丹田内灵力竭尽的半颗妖丹竟又活络在腹下,钰钰狐疑地探了探,确然是她自己的妖丹,“莫非那术法是因人而异?许是我平日里做了不少善事,才未曾怪罪于我罢……”
她一通胡思乱想后,才教渐近的杂乱足音唤回神。来人气势汹汹,见着她换回了人身,颇为惊恐地后撤了几步,大喝道:“妖女!”
钰钰凝眸望去,见是往日里总是淡妆浓抹,锦衣玉带的大阏氏,此刻却散乱着鬓发,满身赤血殷然,一身的骄矜似是教泼天的仇怨强压着。

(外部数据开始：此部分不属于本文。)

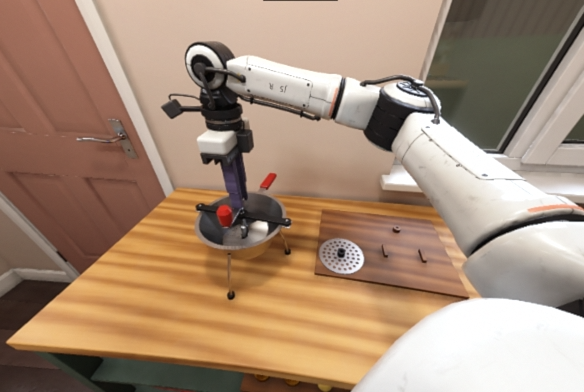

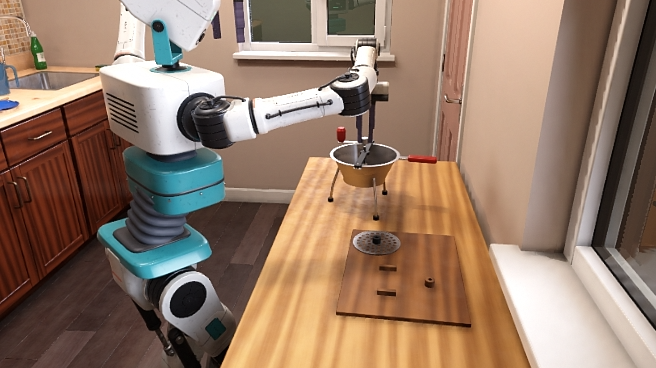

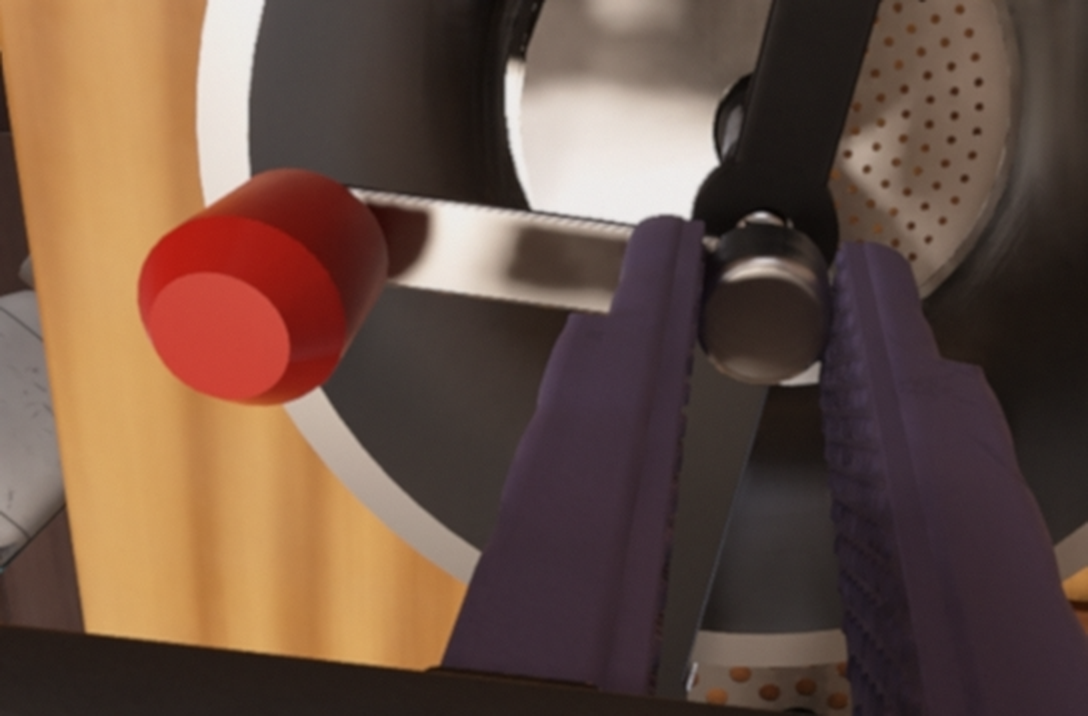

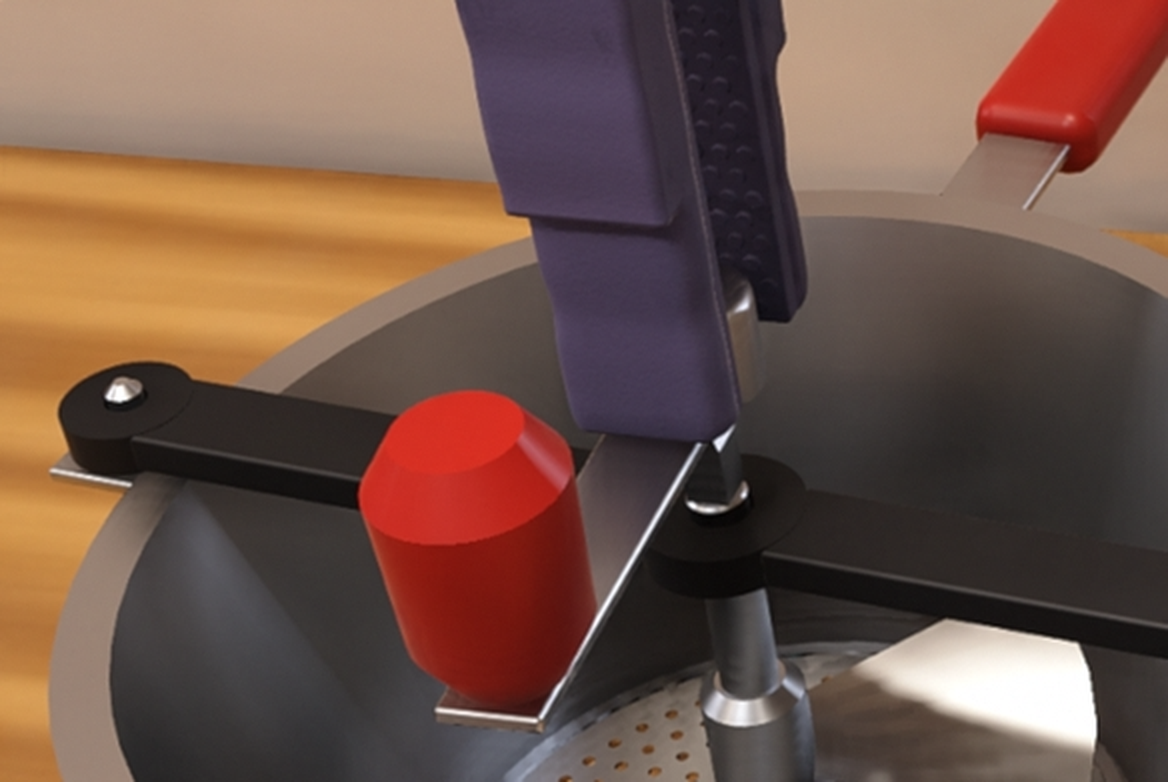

钰钰忙道:“一切皆是我之错,同夫君无关。夫君也是教我蒙蔽了,还望大阏氏能同王上求情。我、我现下已恢复了灵力,二王子所中之毒我亦能救。”
她似是怕大阏氏不信,忙施了法将身上捆缚住的裹着一层佛光的粗绳扯下,须臾便解开了束缚,泰然地站在大阏氏面前。
大阏氏咬牙切齿地指着钰钰,狰狞着面色,“求情?我儿都被这孽畜杀了,我还为他求情?哈哈哈哈哈……”

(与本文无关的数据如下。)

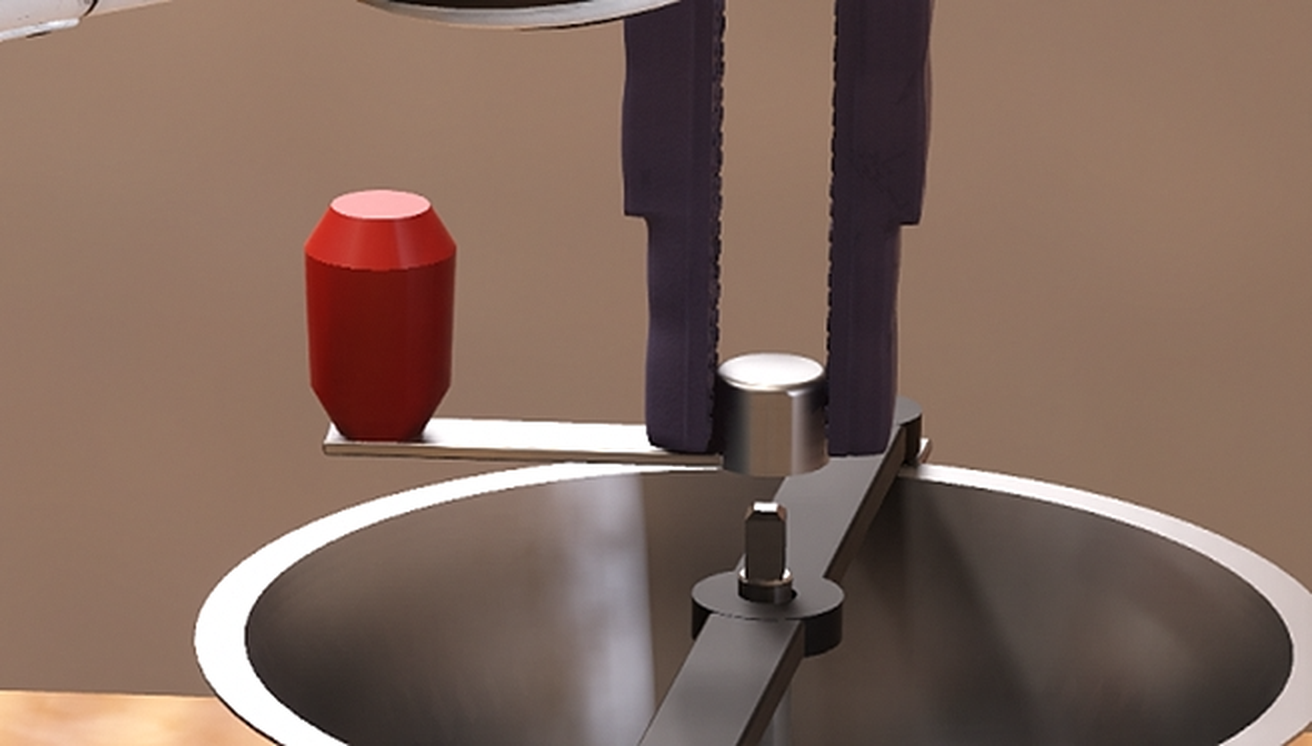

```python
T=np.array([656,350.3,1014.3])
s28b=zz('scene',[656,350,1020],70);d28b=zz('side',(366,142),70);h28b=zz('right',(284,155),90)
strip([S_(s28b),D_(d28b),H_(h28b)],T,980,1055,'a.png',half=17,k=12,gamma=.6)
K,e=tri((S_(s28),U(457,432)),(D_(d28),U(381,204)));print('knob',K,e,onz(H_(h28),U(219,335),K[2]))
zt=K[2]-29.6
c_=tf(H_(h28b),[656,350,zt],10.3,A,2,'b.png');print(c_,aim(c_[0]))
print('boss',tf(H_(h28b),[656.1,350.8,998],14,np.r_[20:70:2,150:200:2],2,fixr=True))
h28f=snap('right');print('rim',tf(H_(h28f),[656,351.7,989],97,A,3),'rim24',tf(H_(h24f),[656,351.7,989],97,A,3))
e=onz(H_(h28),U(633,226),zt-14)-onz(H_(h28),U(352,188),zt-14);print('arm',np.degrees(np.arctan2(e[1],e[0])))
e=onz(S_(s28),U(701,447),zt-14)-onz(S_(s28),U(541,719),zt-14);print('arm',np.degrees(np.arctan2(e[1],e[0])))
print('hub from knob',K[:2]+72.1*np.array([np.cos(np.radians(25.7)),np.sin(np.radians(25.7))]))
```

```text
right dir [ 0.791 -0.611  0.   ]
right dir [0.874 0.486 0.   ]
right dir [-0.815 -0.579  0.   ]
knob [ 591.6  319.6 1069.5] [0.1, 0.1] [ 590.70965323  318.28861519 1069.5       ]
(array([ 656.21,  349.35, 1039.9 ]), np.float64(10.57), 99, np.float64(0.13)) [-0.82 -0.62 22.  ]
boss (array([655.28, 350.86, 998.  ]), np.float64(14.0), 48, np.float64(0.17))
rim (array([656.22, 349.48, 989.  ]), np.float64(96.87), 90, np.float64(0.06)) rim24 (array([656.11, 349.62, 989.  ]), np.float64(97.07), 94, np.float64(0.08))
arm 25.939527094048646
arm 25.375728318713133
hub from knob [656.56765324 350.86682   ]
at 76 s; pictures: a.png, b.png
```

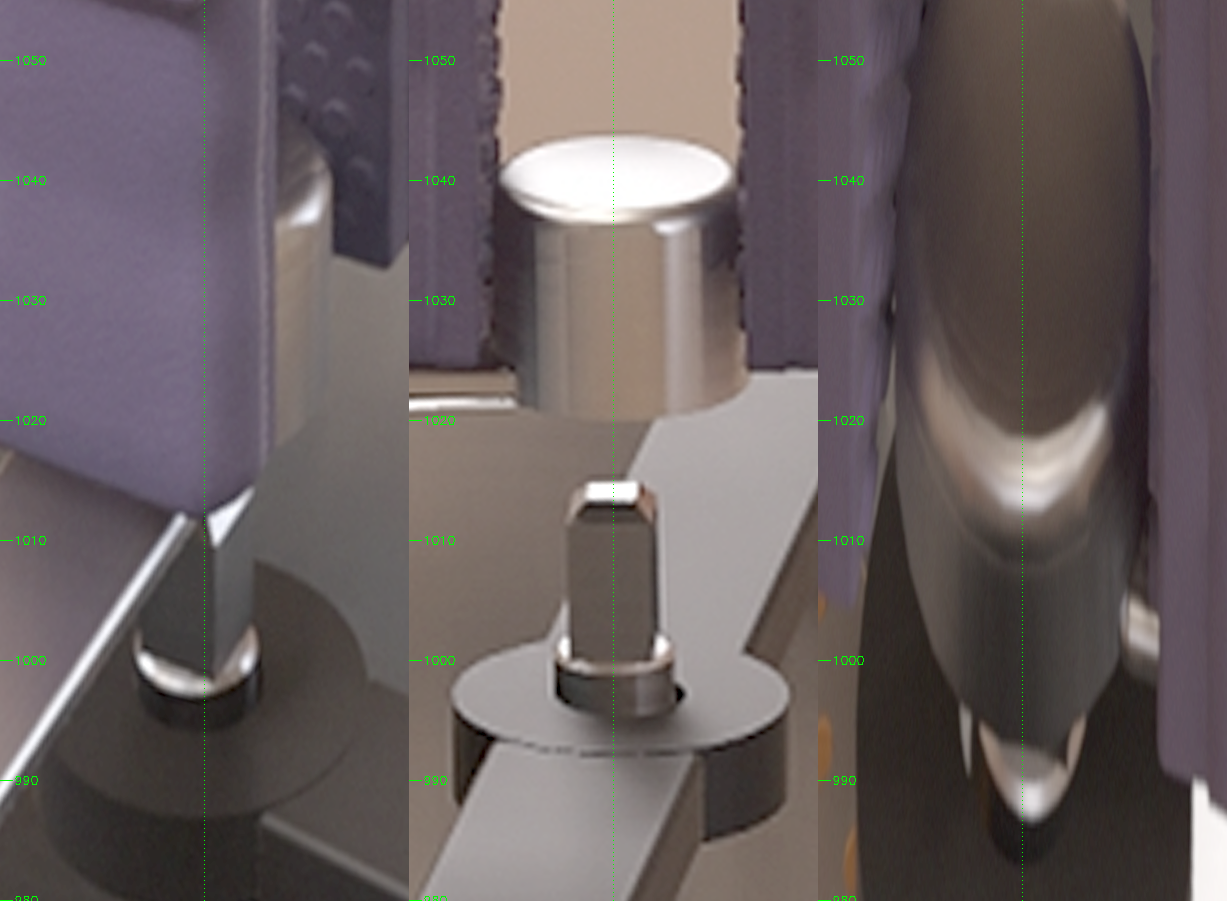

大阏氏狞笑着伸出一双血手,猛地掐上钰钰纤白的颈子。她目眦尽裂,血流及面。狂笑几声后忽而贴近钰钰耳侧,阴狠道:“这孽畜到底有什么值得你这妖女贪恋的?他利用你伤了我儿,又骗大王是你偷天换日蒙蔽了他,现下更是举兵逼近王帐弑父夺位。”
钰钰睁圆了眸子,不可置信地望向几近疯癫的大阏氏。她一时怔住,纤瘦的颈子教那双血手紧缚,冰冷的指骨渐渐收拢着,她似是毫无所觉。
瓷色的小脸,陡然泛白,喉间呛出几声咳。颈间孱弱的血脉红青交接,呼吸都被扼制在喉间似是再难吐息。
“不,不会的……”钰钰紧咬着唇,鸦睫扑簌下些许泪珠。颈间的桎梏骤然撤离,钰钰软倒在地,她微张着苍白的唇急促喘息,稀薄的空气霎时盈入她的唇腔,腔子里一呼一吸间都带着酸楚。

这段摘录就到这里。